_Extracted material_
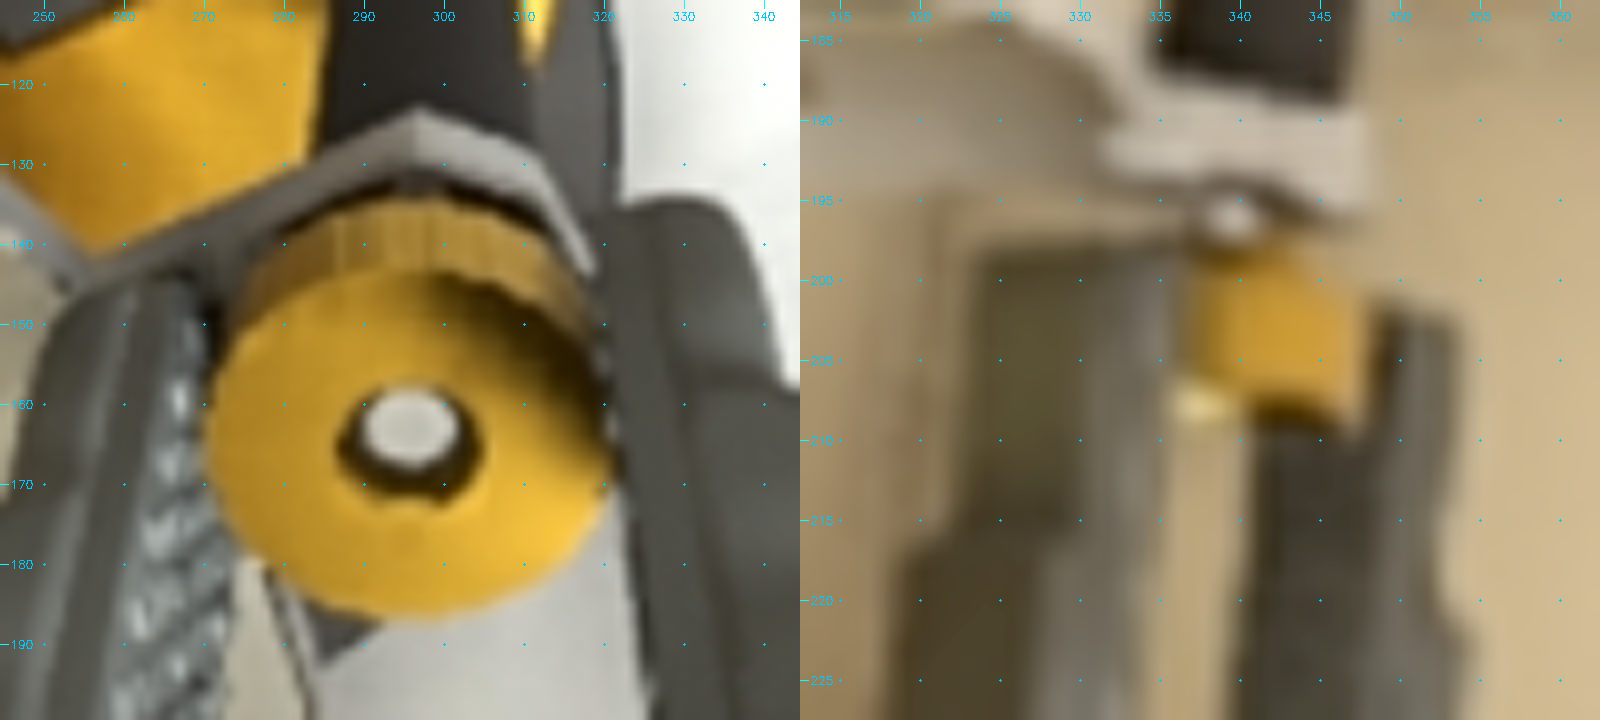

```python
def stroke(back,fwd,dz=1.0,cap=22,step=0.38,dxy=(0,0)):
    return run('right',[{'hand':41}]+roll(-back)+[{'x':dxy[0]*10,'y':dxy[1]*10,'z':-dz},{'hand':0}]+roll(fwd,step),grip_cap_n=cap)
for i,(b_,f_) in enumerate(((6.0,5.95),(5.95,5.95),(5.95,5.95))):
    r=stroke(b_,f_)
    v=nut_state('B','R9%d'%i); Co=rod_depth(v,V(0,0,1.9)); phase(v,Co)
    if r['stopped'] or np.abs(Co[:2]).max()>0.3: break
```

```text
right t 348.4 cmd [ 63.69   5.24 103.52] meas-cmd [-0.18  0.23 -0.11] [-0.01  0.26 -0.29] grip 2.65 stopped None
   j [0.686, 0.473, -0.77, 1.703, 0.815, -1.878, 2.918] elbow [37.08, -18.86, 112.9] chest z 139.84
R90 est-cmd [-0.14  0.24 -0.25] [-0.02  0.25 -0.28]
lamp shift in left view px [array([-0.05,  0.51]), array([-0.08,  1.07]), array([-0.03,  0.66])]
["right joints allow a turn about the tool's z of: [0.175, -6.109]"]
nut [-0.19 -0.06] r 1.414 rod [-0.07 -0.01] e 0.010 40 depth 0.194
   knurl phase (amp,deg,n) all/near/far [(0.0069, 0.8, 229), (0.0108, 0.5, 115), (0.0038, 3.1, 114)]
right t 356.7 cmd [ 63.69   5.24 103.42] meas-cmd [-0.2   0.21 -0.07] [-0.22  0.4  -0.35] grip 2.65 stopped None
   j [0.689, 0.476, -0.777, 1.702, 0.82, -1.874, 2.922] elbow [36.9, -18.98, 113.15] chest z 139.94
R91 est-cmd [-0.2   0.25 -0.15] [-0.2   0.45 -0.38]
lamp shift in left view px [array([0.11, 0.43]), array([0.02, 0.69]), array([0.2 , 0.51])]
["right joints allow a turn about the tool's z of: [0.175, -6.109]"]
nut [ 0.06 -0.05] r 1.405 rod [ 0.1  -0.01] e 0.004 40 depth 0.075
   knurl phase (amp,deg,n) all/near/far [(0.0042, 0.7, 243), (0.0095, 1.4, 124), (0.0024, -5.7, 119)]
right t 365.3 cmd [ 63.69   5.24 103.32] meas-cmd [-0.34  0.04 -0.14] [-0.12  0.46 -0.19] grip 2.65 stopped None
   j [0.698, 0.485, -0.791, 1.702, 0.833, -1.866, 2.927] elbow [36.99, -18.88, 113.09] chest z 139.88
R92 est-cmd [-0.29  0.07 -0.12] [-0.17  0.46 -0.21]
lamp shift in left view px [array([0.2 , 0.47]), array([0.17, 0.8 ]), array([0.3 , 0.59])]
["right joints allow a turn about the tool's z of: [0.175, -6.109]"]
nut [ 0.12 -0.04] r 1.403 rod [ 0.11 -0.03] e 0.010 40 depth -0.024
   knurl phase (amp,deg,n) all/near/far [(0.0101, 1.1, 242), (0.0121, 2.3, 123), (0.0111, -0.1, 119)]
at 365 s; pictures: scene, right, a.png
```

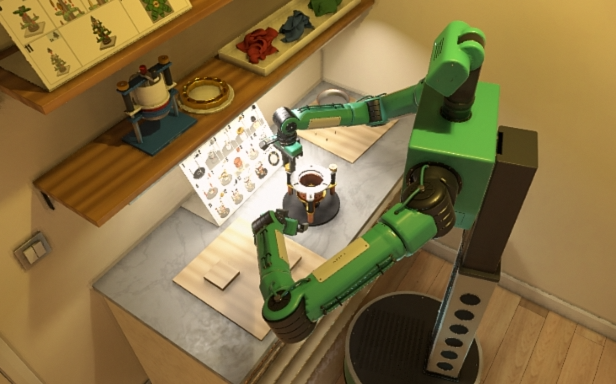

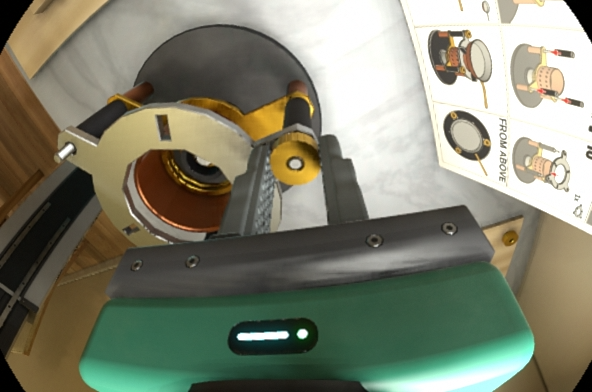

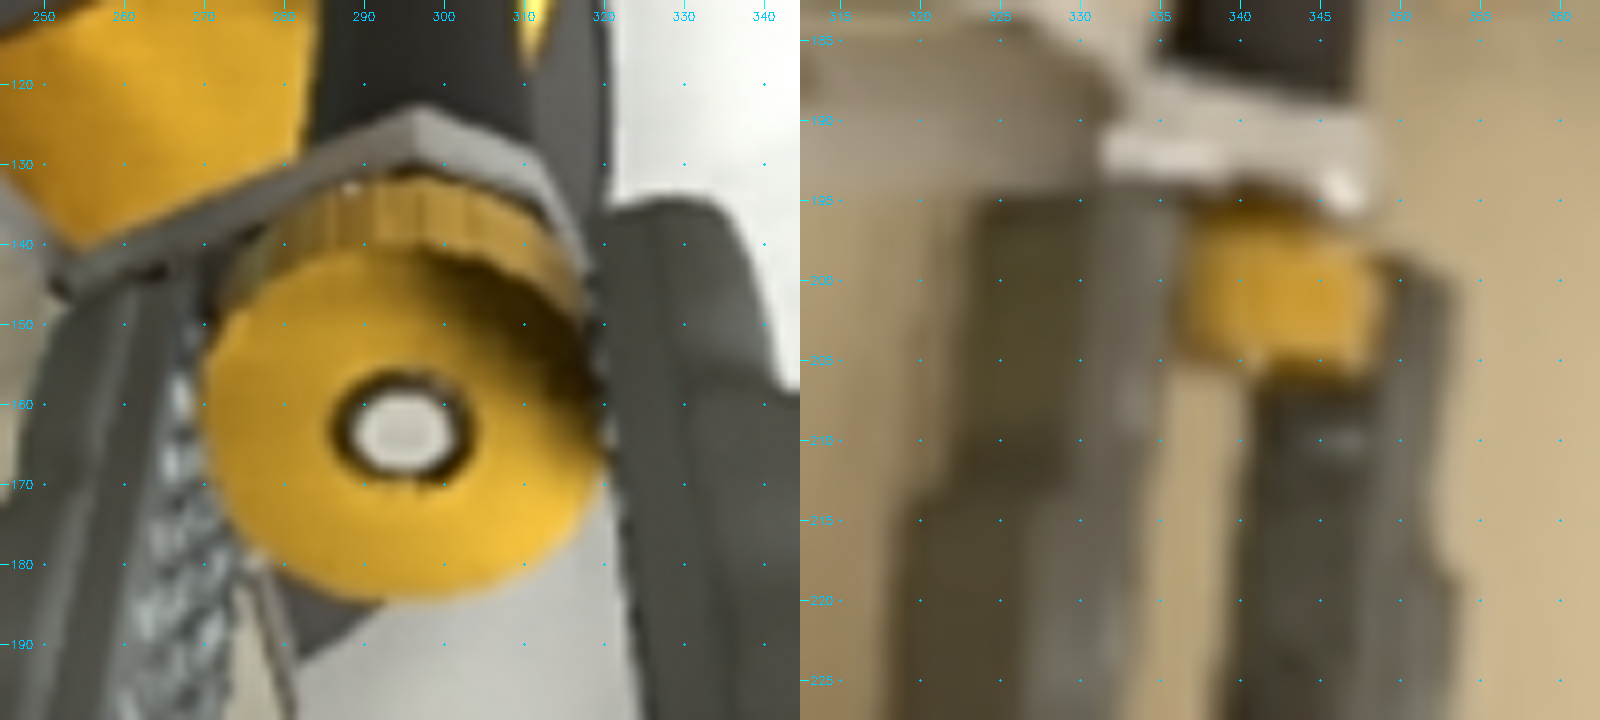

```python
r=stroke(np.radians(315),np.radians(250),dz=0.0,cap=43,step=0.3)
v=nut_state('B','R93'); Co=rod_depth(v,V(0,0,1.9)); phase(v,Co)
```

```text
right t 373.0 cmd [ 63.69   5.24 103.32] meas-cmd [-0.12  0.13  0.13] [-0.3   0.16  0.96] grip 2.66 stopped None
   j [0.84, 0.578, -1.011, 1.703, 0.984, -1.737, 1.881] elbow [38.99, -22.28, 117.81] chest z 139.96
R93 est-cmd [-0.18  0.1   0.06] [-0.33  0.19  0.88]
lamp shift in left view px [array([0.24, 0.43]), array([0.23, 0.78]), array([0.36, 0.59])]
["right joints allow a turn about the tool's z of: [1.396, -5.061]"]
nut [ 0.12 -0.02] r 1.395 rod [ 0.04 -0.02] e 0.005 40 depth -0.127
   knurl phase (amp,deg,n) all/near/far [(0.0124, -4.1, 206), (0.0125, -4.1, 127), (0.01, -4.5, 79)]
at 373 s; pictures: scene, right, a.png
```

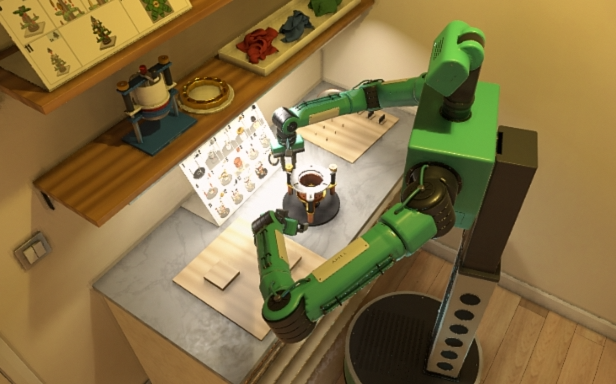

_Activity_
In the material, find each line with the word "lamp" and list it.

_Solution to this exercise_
lamp shift in left view px [array([-0.05,  0.51]), array([-0.08,  1.07]), array([-0.03,  0.66])]
lamp shift in left view px [array([0.11, 0.43]), array([0.02, 0.69]), array([0.2 , 0.51])]
lamp shift in left view px [array([0.2 , 0.47]), array([0.17, 0.8 ]), array([0.3 , 0.59])]
lamp shift in left view px [array([0.24, 0.43]), array([0.23, 0.78]), array([0.36, 0.59])]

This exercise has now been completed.